<第1回>出産費用で9000ドル!? 四児の母が語る「海外出産奮闘記」~できちゃった婚・妊娠編~ (2/3ページ)
母も娘の出産は特別なようで、近くで産むことを希望しています。
一方の夫は……というと、「micaが安心できるように、micaが好きなように」というスタンス。
両親の気持ち、居心地の良いわが家と天秤にかけると、“アメリカでの新生活”はちょっとやそっとの勇気では飛び込めません。
しかも、アメリカは保険が高い、出産費用は桁違い。当時の金額で8,000-9,000ドルです。

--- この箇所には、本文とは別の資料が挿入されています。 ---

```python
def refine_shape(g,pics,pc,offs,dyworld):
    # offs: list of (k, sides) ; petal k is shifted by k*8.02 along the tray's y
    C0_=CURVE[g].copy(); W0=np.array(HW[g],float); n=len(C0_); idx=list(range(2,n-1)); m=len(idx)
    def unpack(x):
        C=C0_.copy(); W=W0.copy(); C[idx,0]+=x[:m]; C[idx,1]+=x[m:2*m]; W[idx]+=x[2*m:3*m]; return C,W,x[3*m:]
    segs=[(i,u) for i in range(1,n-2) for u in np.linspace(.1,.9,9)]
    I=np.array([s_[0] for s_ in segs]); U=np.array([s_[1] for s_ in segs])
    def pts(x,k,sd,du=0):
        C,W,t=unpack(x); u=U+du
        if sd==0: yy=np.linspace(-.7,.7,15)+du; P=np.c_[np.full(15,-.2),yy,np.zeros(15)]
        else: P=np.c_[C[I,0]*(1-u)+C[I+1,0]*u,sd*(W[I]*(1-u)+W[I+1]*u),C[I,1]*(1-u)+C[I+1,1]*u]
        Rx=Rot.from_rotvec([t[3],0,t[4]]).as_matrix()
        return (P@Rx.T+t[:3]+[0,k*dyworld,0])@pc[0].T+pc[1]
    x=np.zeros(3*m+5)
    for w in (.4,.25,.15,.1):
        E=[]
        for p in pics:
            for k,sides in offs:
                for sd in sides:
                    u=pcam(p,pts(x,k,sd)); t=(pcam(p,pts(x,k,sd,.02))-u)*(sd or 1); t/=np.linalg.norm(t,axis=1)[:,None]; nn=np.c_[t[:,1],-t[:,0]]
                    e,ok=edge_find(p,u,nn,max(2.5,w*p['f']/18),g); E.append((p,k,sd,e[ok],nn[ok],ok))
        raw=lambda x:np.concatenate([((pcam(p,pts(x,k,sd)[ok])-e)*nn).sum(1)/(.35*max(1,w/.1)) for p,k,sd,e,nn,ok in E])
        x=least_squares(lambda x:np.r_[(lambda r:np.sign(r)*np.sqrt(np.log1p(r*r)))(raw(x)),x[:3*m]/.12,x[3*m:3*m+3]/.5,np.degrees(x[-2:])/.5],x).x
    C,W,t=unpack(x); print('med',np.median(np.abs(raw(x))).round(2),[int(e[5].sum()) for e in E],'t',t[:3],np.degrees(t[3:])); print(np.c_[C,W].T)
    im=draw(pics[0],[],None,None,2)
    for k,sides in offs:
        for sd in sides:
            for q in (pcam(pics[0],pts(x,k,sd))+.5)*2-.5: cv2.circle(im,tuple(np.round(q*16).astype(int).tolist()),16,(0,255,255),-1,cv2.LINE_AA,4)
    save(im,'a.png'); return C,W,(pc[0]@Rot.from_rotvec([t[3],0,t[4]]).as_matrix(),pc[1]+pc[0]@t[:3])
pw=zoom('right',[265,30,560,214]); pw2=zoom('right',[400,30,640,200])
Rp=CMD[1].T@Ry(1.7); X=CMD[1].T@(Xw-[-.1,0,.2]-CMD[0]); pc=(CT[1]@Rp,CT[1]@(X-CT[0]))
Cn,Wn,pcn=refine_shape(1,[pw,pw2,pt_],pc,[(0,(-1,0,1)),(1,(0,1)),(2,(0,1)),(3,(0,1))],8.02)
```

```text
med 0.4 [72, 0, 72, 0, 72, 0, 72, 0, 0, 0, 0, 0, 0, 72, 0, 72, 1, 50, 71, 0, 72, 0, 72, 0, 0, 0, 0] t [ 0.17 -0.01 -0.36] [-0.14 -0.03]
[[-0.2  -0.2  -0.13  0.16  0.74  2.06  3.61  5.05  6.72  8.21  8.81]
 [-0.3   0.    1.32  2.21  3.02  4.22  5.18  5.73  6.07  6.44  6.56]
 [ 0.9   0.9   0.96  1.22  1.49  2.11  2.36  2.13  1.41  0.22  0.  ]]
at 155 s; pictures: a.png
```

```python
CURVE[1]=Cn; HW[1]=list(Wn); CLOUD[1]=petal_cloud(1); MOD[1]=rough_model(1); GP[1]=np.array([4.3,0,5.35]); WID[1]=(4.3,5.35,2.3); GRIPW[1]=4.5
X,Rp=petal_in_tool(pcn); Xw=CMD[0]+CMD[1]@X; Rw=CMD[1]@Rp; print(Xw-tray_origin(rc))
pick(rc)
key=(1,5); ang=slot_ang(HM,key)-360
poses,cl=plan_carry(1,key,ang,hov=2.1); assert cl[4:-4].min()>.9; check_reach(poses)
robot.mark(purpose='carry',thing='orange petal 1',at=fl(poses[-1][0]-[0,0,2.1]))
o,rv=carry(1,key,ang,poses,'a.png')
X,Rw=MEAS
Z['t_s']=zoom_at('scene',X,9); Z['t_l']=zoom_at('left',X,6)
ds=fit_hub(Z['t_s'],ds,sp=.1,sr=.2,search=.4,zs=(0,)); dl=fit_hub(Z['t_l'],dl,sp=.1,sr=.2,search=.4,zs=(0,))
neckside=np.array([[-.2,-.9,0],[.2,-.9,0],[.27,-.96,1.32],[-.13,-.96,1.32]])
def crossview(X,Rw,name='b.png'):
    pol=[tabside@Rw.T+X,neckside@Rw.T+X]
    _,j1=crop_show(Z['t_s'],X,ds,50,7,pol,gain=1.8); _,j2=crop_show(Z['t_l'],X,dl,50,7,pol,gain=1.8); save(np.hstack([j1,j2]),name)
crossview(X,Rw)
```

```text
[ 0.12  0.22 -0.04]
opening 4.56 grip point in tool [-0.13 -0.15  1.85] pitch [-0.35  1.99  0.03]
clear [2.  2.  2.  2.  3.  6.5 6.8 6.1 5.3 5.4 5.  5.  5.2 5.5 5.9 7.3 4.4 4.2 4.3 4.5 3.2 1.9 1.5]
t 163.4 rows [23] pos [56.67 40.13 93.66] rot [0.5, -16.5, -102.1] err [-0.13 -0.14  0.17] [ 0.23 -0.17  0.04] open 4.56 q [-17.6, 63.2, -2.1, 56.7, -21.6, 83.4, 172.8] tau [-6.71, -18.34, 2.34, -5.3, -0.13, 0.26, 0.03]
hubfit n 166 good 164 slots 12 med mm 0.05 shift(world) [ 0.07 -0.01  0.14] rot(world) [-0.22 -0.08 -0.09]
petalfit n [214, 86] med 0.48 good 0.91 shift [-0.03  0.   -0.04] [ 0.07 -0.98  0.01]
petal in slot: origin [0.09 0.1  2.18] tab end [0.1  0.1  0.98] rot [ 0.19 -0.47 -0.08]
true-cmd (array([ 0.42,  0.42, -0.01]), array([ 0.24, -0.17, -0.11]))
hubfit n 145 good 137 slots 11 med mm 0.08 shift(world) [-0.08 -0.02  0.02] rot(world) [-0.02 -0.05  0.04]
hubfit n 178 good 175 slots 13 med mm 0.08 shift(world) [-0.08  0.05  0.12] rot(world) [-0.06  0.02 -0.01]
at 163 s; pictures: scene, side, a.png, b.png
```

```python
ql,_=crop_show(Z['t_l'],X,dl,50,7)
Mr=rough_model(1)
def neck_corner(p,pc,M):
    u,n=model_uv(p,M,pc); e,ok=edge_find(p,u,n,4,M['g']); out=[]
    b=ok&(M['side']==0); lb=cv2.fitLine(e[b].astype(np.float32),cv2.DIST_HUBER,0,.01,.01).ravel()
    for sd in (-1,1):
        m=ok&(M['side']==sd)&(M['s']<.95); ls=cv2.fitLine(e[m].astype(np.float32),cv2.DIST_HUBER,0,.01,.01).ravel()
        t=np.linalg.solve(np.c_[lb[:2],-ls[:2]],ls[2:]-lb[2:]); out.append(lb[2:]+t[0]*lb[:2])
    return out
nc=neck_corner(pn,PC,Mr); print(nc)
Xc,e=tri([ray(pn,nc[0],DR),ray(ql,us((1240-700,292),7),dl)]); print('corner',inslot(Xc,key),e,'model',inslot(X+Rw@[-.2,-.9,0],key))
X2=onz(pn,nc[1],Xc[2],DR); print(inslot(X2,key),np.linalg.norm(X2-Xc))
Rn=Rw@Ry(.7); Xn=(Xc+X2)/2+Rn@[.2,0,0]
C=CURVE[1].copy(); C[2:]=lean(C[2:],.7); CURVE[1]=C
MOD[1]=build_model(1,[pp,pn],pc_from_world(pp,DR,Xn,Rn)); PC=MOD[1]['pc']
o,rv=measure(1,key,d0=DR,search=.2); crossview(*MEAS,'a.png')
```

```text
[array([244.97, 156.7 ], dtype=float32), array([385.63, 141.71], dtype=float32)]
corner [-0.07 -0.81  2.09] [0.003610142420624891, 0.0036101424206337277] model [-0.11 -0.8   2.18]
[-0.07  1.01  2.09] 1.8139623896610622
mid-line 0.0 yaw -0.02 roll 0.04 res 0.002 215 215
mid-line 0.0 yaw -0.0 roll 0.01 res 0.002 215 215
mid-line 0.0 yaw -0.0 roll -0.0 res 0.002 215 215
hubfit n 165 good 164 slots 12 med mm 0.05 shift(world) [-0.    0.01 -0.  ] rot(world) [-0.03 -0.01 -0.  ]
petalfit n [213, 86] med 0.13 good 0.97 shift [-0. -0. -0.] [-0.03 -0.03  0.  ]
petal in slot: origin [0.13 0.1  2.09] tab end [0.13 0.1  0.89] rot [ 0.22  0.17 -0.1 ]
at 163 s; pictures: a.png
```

それに「英語が通じなかったらどうする?」などなど、不安材料は挙げ始めたら、芋蔓式に出てきてキリがありません。
しかし私の心に迷いはありませんでした。
「もし可能なら、夫のそばで」
私の希望ひとつで、夫はアメリカの新生活へ向けて行動を開始しました。
■家族をイラだたせる「できちゃった婚」、嫌味を言われる日々
のんびりしている妊婦の私にイライラした母が、結婚情報誌を投げつけたことは忘れられません。よほど腹に据えかねたのでしょう。
大慌てで結婚式を挙行した後も、私と彼はアメリカへ行く予定なので、日本の新居はありません。
すごすごと実家に帰るのがどこか間抜けで、誰もが“宙ぶらりん”なその状態を、快く思っていないのが分かりました。
当時のアメリカは、911の事件後から引き続き、ビザが大変下り難い状況だったのです。夫が懸命に奔走するも状況はなかなか進展せず、父はイラだち、母からは嫌味を言われ……。
そんな辛い状況でも赤ちゃんは全く問題なく、お腹はむくむくと大きくなってゆきました。
それは混沌とした中での一筋の希望のようでもあり、また、一貫して前向きだった、夫の姿勢に応えてくれているようでもありました。
■まるで牢獄…。渡米妊婦を待ち受けていた「狭い座席、長いフライト」
夫の奔走の甲斐あって無事ビザが下り、とうとう成田から出発です。
涙ぐみながらもニコニコして手を振る父母を背に、夫と手をつないで搭乗口へ。これから初めて2人で暮らすんだという事実がただただ嬉しく、楽しみな気持ちしかありませんでした。
しかし、妊娠8ヶ月の渡米は想像以上に過酷でした。